Although Hamas declared victory at the end of a 50-day war with Israel last August, the truth is that after the ceasefire, Gaza woke up to a reality almost as devastating as the war. The rebuilding process is happening so slowly that it is almost like watching grass grow. On December 28th, the Gaza Power Plant was forced to suspend operations after exhausting its fuel reserves, due to a lack of funds, according the latest UN report from the Office of the Coordinator of Humanitarian Affairs (OCHA).

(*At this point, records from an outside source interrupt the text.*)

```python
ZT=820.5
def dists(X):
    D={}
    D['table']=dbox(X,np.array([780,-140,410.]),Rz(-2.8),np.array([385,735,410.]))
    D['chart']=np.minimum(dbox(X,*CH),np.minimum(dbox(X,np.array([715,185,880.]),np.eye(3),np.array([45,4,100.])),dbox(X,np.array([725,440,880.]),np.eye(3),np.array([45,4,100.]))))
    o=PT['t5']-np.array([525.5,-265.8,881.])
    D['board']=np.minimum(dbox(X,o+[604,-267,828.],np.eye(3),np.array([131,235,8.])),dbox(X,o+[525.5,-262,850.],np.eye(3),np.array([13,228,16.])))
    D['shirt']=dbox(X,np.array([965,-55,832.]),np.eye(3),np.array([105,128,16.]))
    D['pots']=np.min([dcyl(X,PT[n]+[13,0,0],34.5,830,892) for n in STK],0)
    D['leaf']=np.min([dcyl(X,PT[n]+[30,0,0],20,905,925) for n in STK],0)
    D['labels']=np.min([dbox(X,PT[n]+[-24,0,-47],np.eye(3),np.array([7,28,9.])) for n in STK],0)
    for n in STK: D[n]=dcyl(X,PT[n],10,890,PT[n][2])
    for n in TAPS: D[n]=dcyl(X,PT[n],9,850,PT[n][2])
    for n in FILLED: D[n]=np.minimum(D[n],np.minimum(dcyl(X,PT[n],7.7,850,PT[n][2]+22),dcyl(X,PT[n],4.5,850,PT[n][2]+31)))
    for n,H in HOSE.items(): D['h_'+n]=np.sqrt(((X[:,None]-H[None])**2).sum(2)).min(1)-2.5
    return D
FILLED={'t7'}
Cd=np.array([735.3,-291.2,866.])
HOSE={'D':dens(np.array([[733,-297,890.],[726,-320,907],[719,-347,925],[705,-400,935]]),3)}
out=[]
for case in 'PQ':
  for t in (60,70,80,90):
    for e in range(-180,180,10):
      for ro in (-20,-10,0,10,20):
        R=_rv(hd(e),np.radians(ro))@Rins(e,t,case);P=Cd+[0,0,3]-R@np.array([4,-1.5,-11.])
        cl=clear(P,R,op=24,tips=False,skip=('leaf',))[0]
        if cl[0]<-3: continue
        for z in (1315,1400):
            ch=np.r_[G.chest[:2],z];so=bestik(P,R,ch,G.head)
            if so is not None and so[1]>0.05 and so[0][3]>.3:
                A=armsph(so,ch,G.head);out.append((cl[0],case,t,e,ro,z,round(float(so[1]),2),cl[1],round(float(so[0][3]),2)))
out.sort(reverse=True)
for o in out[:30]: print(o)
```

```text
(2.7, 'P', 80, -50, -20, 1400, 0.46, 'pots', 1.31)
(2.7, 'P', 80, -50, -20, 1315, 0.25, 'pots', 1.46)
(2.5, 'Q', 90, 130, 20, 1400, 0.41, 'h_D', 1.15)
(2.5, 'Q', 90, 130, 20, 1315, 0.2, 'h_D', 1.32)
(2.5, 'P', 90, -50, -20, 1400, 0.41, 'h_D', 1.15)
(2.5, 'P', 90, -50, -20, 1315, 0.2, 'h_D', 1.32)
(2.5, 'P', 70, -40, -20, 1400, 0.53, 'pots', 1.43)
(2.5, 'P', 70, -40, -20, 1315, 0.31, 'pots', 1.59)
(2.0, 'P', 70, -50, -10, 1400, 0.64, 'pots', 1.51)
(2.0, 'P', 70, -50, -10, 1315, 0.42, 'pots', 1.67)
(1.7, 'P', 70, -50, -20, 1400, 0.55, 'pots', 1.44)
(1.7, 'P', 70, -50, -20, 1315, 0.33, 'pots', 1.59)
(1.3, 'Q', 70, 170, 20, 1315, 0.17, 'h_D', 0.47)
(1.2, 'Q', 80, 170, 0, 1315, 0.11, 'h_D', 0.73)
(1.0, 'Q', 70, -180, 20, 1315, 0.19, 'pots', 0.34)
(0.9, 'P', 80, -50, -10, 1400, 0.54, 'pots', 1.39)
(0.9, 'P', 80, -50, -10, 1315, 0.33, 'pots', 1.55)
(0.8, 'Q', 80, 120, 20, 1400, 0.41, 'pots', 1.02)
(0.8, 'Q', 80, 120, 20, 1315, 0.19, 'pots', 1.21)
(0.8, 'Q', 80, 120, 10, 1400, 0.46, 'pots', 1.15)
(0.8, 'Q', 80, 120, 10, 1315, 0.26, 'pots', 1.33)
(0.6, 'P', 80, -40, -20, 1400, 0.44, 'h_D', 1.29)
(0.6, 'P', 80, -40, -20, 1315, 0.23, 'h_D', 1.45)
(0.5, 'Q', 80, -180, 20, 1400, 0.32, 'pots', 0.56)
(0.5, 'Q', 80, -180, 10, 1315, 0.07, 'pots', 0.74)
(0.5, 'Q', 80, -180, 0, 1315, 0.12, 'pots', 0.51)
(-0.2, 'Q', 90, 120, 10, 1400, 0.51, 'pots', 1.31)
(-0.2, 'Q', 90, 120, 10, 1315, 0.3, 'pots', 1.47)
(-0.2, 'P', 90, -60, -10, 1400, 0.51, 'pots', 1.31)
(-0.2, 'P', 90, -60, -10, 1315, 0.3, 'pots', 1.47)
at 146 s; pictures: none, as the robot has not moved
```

As a result, scheduled power outages across the Gaza Strip increased from 12 to 18 hours a day on average. Many families lack inadequate shelter or are living in war-tattered buildings. Two babies in Gaza died from exposure to cold over the frigid weekend. In short, life in Gaza is miserable, perhaps more miserable that ever before, and the last thing that Hamas needs is to associate itself with jihadists whose universal agenda is far removed from Hamas’ Palestinian one.
Hamas has been lobbying for more international legitimacy as a way to get funds to the Gaza Strip, and is worried about the slow progress on this front. There have been reports surfacing in the past week that Hamas leader Khaled Mashal was asked to leave Qatar and is seeking a new base. Hamas denies those reports. But it is clear that Qatar, once seen as a moderate country, was beginning to take on the taint of an extremist Gulf outpost because of its backing of Hamas, and seems keen to back down from that image. All of this adds up to a Hamas in which political expediency is much more attractive just now than jihadist ideology in Europe.